Year: 2014
Paper: 2
Question Number: 1
Course: LFM Pure
Section: Introduction to trig
No solution available for this problem.
There were good solutions presented to all of the questions, although there was generally less success in those questions that required explanations of results or the use of diagrams and graphs to reach the solution. Algebraic manipulation was generally well done by many of the candidates although a range of common errors such as confusing differentiation and integration and simple arithmetic slips were evident.

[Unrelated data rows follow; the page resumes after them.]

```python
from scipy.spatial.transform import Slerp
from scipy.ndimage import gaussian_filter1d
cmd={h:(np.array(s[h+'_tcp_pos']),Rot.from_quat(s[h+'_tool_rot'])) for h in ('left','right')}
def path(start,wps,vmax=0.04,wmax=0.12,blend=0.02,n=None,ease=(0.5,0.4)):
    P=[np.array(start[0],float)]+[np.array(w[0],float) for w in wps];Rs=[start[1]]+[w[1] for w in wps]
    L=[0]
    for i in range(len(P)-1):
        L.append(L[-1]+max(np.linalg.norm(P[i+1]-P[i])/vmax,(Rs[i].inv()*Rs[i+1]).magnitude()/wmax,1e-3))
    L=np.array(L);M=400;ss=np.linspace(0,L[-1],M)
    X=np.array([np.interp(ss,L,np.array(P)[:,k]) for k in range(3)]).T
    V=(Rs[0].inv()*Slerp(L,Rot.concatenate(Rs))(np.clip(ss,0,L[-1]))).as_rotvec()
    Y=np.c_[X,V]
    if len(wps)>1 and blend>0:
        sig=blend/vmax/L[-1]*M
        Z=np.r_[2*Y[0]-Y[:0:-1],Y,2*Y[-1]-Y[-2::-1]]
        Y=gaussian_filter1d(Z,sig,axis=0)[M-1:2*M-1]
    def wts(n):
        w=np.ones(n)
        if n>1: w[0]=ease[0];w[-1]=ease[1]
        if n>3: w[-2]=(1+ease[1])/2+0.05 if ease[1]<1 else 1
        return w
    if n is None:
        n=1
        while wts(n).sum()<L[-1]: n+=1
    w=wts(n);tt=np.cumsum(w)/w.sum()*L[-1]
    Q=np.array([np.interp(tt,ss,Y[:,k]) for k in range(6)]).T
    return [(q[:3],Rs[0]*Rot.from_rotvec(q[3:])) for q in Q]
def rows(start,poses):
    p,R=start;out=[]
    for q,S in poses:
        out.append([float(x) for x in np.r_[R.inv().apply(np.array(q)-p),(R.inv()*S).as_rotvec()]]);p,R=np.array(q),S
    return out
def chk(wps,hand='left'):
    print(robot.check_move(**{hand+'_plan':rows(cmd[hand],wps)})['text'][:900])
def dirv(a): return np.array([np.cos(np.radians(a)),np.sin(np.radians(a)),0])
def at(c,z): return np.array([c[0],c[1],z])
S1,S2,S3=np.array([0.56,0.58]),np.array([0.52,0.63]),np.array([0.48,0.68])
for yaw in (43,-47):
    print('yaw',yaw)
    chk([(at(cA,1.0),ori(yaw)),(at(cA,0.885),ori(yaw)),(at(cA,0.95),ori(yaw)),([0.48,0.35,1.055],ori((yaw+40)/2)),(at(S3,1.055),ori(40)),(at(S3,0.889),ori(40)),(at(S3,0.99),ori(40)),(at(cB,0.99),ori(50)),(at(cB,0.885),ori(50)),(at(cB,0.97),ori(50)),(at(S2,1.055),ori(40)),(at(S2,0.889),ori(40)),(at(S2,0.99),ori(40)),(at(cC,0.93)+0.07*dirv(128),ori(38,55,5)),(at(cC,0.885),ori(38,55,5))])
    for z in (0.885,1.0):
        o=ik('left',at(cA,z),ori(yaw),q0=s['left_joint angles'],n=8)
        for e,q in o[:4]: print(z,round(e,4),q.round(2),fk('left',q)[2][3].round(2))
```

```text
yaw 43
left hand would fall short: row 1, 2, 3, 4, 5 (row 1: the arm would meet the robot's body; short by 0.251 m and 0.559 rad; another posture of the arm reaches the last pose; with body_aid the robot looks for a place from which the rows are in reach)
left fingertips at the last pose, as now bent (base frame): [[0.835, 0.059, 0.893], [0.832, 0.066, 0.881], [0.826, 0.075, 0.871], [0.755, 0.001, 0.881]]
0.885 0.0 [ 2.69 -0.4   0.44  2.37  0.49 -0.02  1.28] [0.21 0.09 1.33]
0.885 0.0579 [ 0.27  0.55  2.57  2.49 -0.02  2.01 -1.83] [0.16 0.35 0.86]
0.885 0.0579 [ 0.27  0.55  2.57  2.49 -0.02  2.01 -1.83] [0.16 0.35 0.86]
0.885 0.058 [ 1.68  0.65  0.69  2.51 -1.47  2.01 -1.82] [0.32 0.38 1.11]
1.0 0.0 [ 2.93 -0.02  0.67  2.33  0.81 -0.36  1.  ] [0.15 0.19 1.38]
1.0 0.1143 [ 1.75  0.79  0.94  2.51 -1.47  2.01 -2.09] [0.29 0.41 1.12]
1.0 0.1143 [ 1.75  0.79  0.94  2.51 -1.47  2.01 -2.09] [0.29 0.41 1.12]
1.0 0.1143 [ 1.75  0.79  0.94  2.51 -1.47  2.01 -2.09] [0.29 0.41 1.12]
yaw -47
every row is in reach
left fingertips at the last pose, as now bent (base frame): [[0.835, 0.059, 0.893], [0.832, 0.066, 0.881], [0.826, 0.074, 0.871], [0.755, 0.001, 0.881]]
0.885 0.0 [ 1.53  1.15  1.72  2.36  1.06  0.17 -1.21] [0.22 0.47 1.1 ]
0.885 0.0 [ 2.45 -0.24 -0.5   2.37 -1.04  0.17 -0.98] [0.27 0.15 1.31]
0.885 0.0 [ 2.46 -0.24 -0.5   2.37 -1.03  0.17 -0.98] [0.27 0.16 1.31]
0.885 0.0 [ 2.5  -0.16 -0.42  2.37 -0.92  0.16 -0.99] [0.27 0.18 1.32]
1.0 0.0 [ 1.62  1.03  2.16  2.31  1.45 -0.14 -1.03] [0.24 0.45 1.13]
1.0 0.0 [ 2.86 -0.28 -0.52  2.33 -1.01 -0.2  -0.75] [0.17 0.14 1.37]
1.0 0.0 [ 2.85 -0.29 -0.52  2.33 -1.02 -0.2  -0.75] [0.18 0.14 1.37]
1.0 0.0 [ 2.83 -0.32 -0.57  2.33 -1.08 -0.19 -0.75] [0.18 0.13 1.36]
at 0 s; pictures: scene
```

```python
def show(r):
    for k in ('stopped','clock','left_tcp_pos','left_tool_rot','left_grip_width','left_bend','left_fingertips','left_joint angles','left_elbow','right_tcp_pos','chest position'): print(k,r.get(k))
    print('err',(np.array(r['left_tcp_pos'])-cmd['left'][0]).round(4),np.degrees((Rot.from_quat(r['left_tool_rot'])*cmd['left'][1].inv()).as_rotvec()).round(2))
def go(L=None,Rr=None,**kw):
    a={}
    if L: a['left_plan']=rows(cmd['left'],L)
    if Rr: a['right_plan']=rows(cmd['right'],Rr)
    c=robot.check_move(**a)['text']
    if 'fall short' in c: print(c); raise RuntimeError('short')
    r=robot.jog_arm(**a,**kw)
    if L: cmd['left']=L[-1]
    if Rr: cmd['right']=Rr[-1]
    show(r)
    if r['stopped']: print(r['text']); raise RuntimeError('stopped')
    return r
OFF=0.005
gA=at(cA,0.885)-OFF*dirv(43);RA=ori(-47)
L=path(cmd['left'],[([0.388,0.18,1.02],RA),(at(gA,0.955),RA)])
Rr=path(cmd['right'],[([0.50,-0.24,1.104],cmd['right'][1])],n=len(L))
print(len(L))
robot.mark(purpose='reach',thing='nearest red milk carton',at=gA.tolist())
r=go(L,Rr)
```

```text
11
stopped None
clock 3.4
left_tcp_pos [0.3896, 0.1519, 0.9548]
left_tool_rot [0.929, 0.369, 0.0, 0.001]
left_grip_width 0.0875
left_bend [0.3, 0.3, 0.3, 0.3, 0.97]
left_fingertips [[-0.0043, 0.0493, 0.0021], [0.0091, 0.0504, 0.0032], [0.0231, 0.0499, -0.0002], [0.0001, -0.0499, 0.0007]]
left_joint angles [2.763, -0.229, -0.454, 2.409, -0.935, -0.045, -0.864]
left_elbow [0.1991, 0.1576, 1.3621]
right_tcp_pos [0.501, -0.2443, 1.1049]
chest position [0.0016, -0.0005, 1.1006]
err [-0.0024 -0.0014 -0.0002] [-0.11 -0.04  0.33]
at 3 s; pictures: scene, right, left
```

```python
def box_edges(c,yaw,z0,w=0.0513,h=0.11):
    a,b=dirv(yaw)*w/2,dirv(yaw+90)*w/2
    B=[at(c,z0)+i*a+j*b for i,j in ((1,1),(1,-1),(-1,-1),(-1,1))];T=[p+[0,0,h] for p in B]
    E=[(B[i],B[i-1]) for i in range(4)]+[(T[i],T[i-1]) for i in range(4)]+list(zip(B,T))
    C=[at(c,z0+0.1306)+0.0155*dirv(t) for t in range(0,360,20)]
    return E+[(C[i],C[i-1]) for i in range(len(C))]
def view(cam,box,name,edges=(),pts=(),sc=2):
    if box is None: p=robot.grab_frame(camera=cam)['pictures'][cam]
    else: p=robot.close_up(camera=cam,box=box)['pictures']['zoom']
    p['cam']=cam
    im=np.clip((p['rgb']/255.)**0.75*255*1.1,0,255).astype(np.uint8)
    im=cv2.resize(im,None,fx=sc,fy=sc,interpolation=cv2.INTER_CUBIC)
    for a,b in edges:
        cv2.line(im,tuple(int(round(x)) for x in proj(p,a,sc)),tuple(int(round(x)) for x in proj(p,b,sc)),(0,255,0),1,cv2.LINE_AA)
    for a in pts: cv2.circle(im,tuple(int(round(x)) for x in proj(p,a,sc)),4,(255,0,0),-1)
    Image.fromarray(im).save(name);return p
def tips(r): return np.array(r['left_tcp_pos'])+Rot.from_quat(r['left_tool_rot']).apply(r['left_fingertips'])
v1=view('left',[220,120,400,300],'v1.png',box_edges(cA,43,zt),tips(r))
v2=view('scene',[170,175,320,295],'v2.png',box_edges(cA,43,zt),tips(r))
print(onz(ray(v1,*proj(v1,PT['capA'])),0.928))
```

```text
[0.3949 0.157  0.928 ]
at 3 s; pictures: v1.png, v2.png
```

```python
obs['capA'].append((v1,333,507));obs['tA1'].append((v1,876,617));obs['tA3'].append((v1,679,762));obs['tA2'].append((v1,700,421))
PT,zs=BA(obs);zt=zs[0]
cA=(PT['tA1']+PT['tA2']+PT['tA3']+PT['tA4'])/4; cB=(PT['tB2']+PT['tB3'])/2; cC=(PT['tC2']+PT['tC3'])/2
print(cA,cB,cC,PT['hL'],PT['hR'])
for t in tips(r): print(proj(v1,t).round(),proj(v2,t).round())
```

Candidates should also be advised to use the methods that are asked for in questions unless it is clear that other methods will be accepted (such as by the use of the phrase "or otherwise").
Difficulty Rating: 1600.0
Difficulty Comparisons: 0
Banger Rating: 1500.0
Banger Comparisons: 0
In the triangle $ABC$, the base $AB$ is of length 1 unit and the
angles at~$A$ and~$B$ are $\alpha$ and~$\beta$ respectively, where
$0<\alpha\le\beta$. The points $P$ and~$Q$ lie on the sides $AC$ and
$BC$ respectively, with $AP=PQ=QB=x$. The line $PQ$ makes an angle
of~$\theta$ with the line through~$P$ parallel to~$AB$.
\begin{questionparts}
\item Show that $x\cos\theta = 1- x\cos\alpha - x\cos\beta$, and
obtain an expression for $x\sin\theta$ in
terms of $x$, $\alpha$ and~$\beta$. Hence show that
\begin{equation}
\label{eq:2*}
\bigl(1+2\cos(\alpha+\beta)\bigr)x^2 - 2(\cos\alpha +
\cos\beta)x + 1 = 0\,. \tag{$*$}
\end{equation}
Show that $(*)$ is also satisfied if $P$ and $Q$ lie on
$AC$ produced and $BC$ produced, respectively. [By definition,
$P$ lies on $AC$ produced if $P$ lies on the line through $A$ and~$C$
and the points are in the order $A$, $C$, $P$\,.]
\item
State the condition on $\alpha$ and $\beta$ for
$(*)$
to be linear in $x$.
If this condition does not hold (but the condition
$0<\alpha \le \beta$ still holds), show that
$(*)$ has
distinct real roots.
\item Find the possible values of~$x$ in the two cases (a)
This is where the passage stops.